Scheherazade was the lovely Persian queen who kept herself alive for 1,001 nights by telling stories so enthralling that her murderous monarch couldn’t bear to behead her. So he married her instead. Fatima Abdullah, however, has neither Scheherazade’s narrative flair nor her seductive looks.

Fatima is an elderly Lebanese woman living in Los Angeles with her favorite grandson, Amir. She moved to Detroit from Lebanon seven decades ago and has since had two husbands, 10 children, and 14 grandchildren. At this point, she’s ready to say goodbye to all of it.

Or almost ready, that is. First, she must find a wife for wannabe actor Amir (blithely overlooking his constant insistence that he’s gay) and then arrange for him to inherit her beloved mother’s house in Lebanon. In the meantime, as the successful conclusion of that task drags on, Fatima is content to stay alive for another 1,001 days, spending each night telling her stories to Scheherazade. (Scheherazade apparently, has become immortal, and now travels the globe – beautiful as ever – hearing stories from others.)

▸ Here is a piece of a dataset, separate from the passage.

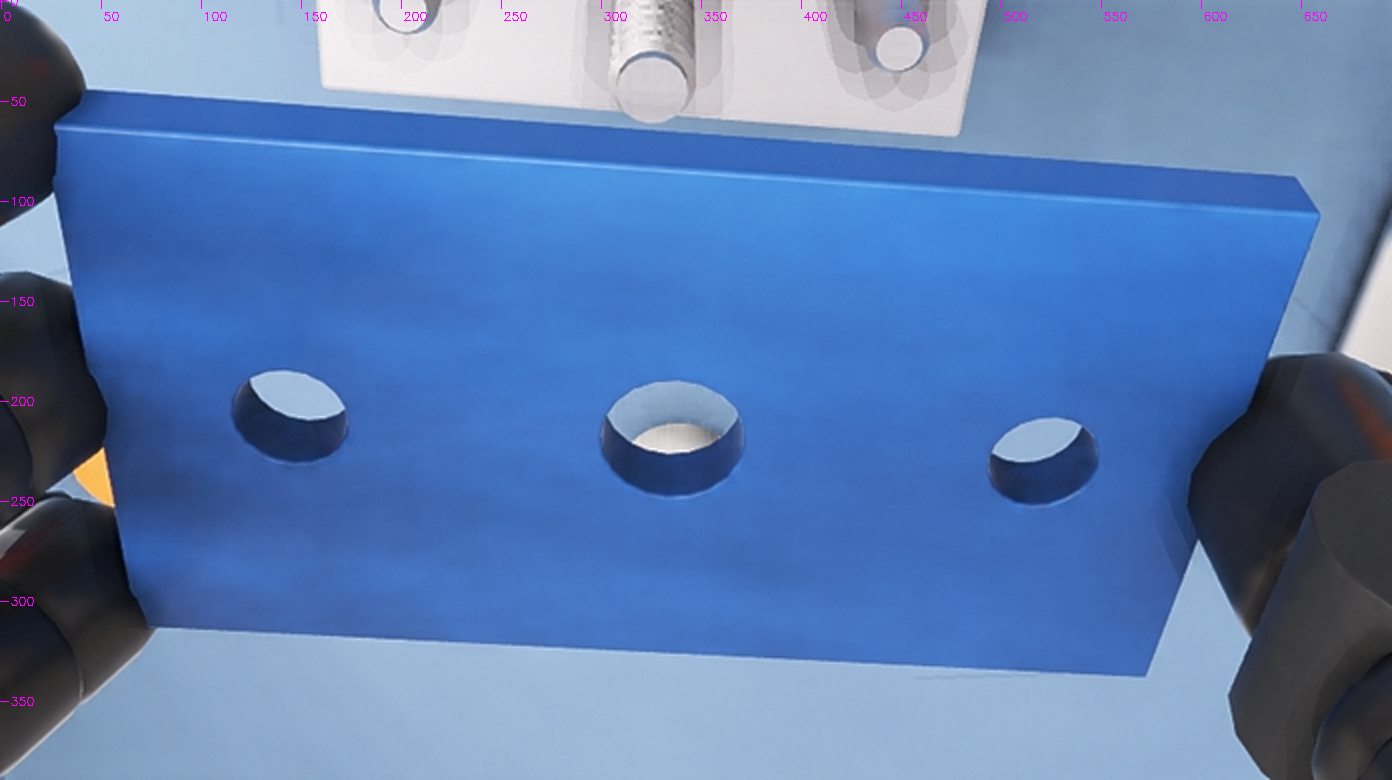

Such is the premise of The Night Counter, Alia Yunis’s debut novel, the sweet, funny, meandering story of Fatima, her family, and the uneven process of their assimilation into life in America.
Not all of Fatima’s children, who now live scattered across the US, are entirely likable. In fact, most have disappointed her in one way or another. Her only living son, Bassam, (two other boys died young) has spent much of his adult life on an alcoholic bender in Las Vegas, although the events of 9/11 have now shocked him into a promising sobriety.

Several of her daughters have succeeded in pursuing what many would consider to be the American dream – but it’s not necessarily the course their mother would have chosen for them.

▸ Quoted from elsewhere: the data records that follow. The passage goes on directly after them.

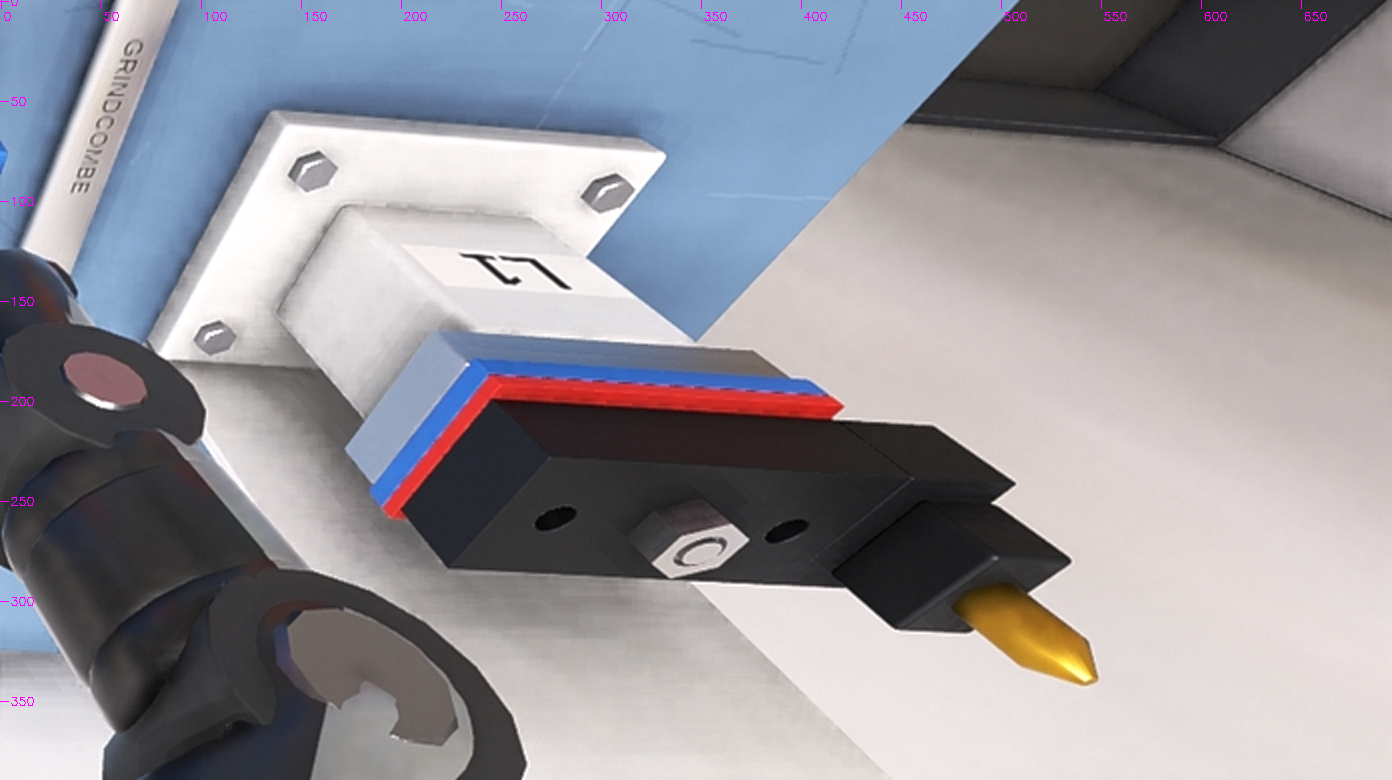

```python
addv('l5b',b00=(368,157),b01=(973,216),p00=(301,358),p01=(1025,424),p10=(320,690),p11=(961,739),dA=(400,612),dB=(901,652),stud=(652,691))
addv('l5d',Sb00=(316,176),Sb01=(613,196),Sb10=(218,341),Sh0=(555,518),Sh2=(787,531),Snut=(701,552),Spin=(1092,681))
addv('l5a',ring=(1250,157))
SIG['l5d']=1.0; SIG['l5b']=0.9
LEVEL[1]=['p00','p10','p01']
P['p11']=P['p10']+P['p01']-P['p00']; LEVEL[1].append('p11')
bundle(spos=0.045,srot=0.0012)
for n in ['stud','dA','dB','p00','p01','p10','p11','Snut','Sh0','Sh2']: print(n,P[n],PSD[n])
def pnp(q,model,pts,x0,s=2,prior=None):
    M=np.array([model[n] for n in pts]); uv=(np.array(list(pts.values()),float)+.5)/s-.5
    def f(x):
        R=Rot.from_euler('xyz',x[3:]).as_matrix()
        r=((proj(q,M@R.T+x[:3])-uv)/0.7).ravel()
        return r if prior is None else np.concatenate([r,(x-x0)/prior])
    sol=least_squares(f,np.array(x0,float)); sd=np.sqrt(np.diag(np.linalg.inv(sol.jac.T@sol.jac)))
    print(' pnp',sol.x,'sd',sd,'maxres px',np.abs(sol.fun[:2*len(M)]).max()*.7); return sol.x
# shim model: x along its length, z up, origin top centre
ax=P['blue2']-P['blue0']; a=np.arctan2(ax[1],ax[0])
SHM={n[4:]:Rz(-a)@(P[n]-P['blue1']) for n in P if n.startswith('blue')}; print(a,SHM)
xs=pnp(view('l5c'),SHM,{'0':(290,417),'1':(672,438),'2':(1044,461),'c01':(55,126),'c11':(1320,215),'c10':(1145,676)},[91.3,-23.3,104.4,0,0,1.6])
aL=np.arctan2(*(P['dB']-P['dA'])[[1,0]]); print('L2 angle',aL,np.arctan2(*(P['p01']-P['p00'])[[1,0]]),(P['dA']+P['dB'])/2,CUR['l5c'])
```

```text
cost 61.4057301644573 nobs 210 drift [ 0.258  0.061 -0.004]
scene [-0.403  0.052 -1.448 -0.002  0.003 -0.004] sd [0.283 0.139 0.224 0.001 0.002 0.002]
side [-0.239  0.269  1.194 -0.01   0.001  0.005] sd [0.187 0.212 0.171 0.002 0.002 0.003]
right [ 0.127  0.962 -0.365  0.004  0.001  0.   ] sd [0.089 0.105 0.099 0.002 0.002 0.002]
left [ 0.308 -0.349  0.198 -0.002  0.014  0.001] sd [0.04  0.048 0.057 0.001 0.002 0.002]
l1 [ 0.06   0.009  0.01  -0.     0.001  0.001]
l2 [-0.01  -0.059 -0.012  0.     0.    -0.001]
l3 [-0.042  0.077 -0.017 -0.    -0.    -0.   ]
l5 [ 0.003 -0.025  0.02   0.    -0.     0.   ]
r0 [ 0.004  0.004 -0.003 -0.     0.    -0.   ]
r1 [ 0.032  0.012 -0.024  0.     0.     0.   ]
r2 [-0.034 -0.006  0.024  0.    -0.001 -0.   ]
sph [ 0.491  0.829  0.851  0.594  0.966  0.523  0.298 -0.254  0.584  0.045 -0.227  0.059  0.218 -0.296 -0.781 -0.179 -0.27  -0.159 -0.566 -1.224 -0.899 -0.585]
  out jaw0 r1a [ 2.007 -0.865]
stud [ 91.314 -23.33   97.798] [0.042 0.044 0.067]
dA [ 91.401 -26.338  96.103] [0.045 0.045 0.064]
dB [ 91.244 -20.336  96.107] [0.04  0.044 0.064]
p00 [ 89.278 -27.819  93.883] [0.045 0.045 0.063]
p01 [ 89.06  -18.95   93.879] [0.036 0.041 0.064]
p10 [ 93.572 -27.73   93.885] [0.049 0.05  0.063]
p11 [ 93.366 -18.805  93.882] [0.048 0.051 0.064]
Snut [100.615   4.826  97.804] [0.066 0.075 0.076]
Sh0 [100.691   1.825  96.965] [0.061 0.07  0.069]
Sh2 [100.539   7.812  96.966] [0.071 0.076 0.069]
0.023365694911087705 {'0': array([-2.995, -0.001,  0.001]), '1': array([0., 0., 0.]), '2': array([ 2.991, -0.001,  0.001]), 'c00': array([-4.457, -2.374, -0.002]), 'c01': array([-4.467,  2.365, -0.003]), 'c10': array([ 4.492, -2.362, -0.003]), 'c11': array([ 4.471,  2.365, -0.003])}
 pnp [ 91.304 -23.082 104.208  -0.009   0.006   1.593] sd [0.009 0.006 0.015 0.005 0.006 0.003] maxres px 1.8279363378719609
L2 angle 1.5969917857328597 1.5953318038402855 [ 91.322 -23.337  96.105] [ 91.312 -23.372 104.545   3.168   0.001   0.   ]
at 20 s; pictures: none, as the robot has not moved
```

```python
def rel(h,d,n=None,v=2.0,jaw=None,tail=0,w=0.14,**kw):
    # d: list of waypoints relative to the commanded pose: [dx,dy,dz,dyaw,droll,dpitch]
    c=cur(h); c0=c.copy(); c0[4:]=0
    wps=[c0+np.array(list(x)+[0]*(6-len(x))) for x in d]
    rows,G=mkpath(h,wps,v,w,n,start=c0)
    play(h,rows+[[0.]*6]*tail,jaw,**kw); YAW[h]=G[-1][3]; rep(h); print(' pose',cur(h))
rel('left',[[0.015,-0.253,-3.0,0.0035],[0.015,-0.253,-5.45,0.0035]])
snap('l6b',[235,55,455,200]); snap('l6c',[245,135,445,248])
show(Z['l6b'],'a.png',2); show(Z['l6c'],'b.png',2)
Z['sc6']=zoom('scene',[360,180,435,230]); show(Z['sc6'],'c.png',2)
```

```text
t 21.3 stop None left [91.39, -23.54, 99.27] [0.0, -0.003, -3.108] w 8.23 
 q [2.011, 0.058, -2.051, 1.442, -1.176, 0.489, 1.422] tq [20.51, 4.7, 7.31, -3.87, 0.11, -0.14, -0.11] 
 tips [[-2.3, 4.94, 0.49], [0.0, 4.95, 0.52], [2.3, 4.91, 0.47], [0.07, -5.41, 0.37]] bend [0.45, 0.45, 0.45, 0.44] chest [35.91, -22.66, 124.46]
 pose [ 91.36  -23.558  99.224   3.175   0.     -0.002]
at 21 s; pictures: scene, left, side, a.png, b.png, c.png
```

Randa is so fully integrated a Texan that she now calls herself Randy. She’s a Houston matron who cheerfully dotes on her three cheerleader daughters and successful attorney husband Bud (name changed from “Bashar”).  Nadia has become an academic, an expert in classical Arabic, but she hurt her parents by learning the language from “experts” instead of from them, paying for what they would gladly have given her free of charge. And Halal is a gynecologist (or “gymnologist,” as Fatima puts it) who committed her own offense by marrying a Chinese colleague rather than a fellow Arab-American.

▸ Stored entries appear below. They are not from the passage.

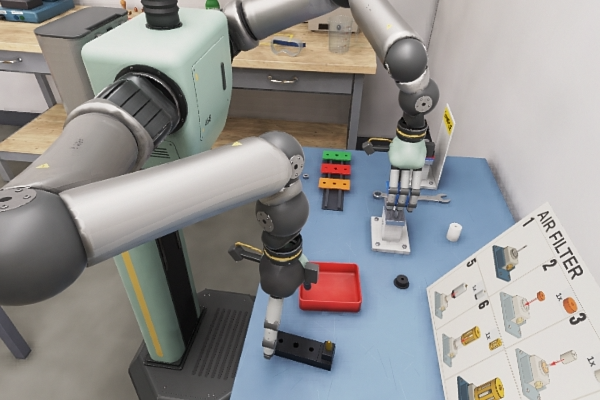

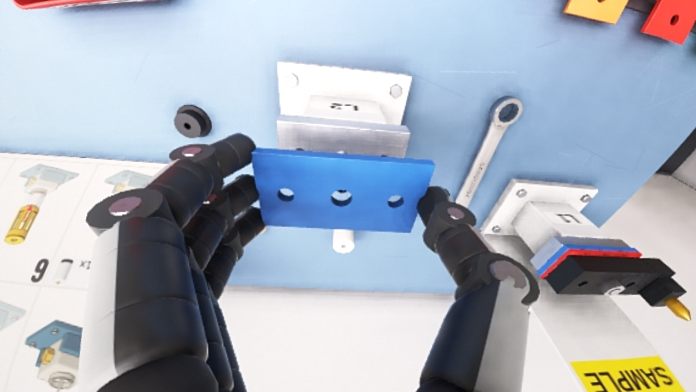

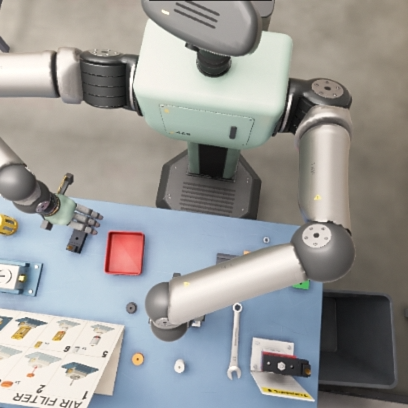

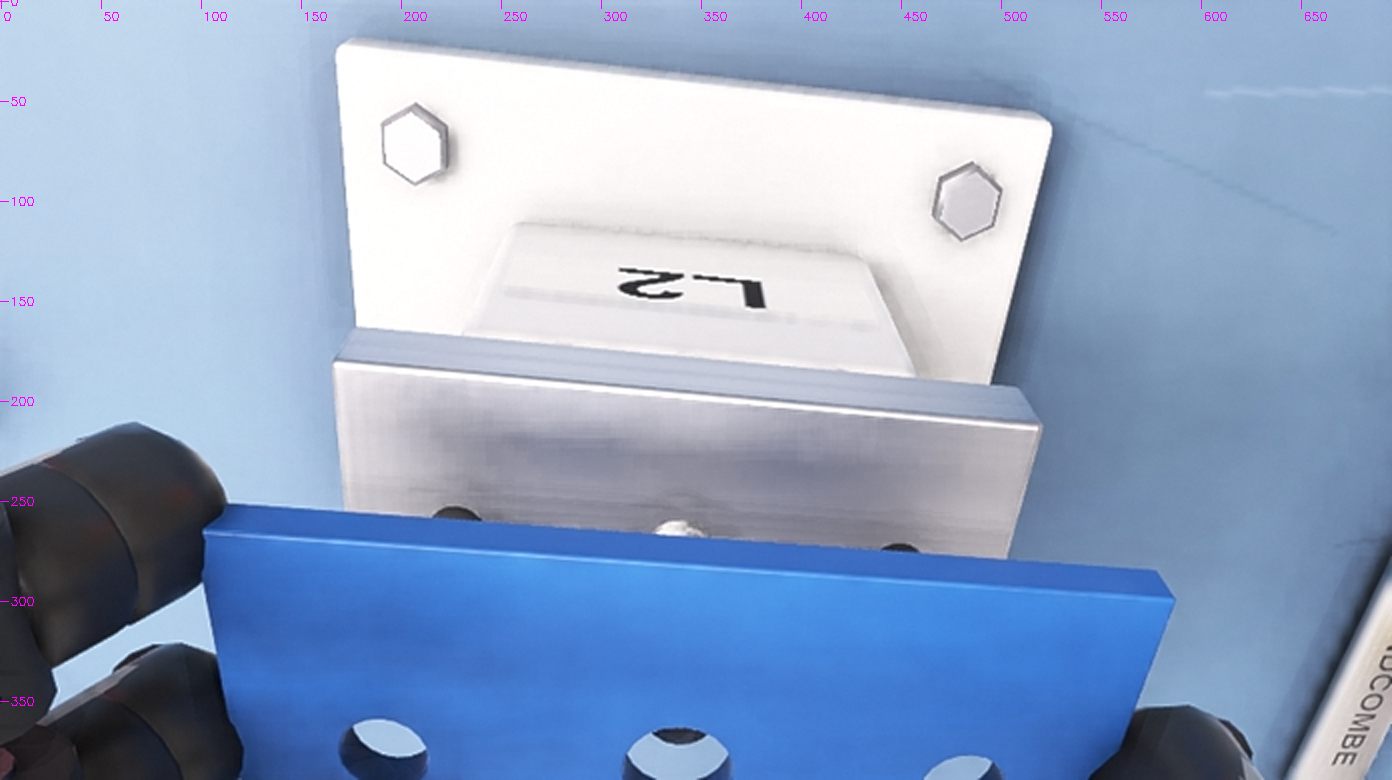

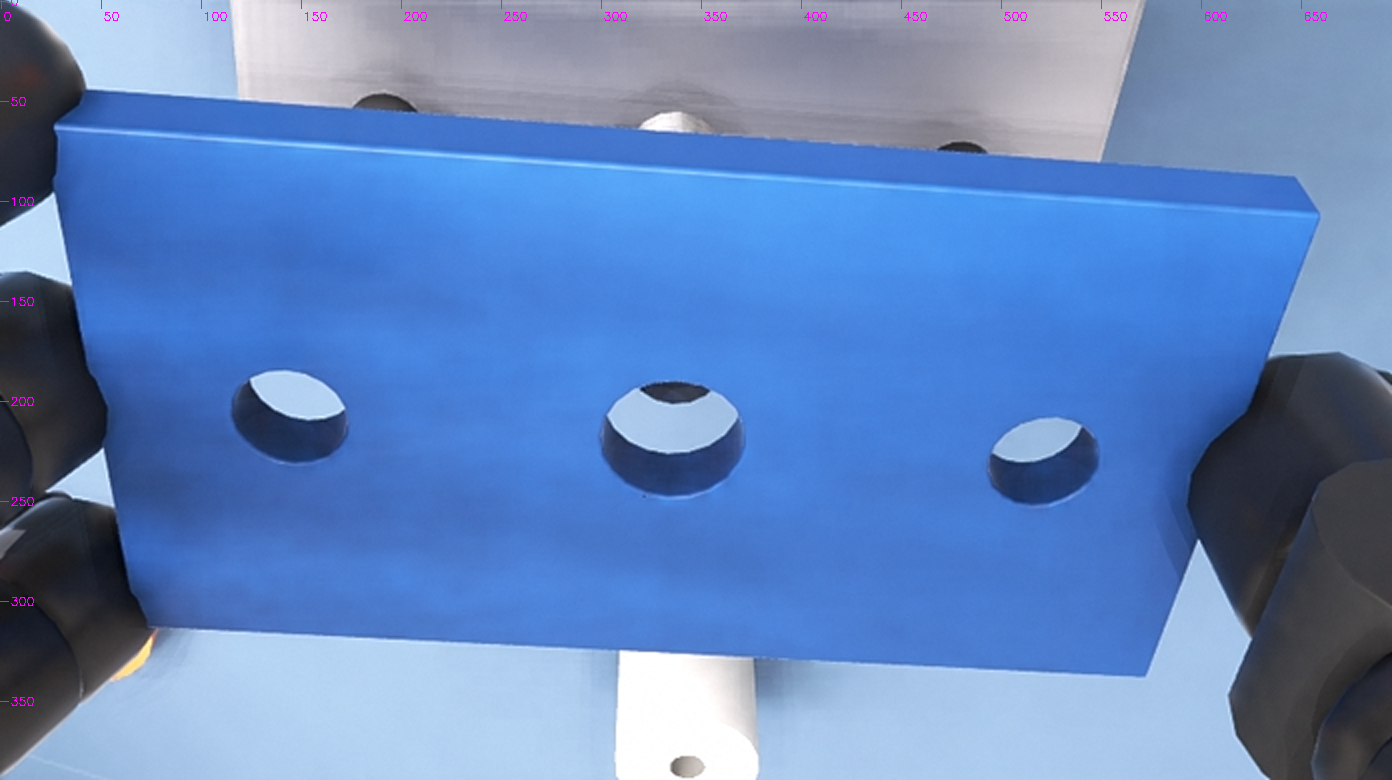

The other daughters, as well, have their own degrees of success and/or disappointment, but all keep their mother at somewhat of a polite distance, calling regularly, but mostly to talk about the weather in their various locales.

And yet despite it all, Fatima is a survivor. She has left gentle, longtime husband Ibrahim in Detroit, to spend her final days with Amir pursuing her idée fixe: that Amir must return to Lebanon.
But as she nightly spills her stories of her children and their children to Scheherazade (who sometimes takes it upon herself to zip away on her flying carpet and visit various of them), it becomes clear that there is much to Fatima’s own story that she herself cannot see. “It takes time to love a place, just as it takes time to love a man,” Scheherazade counsels her. And so, by the novel’s end, it becomes clear that Fatima’s true treasure has always been much closer at hand than she imagines.

Fatima makes a grand protagonist – a somewhat befuddled yet strong, independent character who may have rejected much about the US, but sure loves American sports, particularly the Detroit Tigers. (“How could [the Tigers] get swept by the Twins,” she frets, “a team playing under a plastic bag on spongy cement?”) There is also a hilarious scene in which a special FBI agent trained in Arabic (assigned to watch over this “suspicious” Arab-American family with ties to both Lebanon and Detroit) tries to interview Fatima, who mistakes her for Scheherazade, offering her cooking tips and motherly laments which the FBI agent frantically parses for information on terrorist plots.

The Abdullahs are anything but a Norman Rockwell painting, but in their own way, they are a very typical American family. They may have their differences but they also have their stories. And, as Scheherazade points out, in the end, that’s what holds a family (much like a nation) together.

“Stories keep us entertained and enlightened,” she tells Fatima. “And if we don’t know the ending, all the better.”

Marjorie Kehe is the Monitor’s book editor.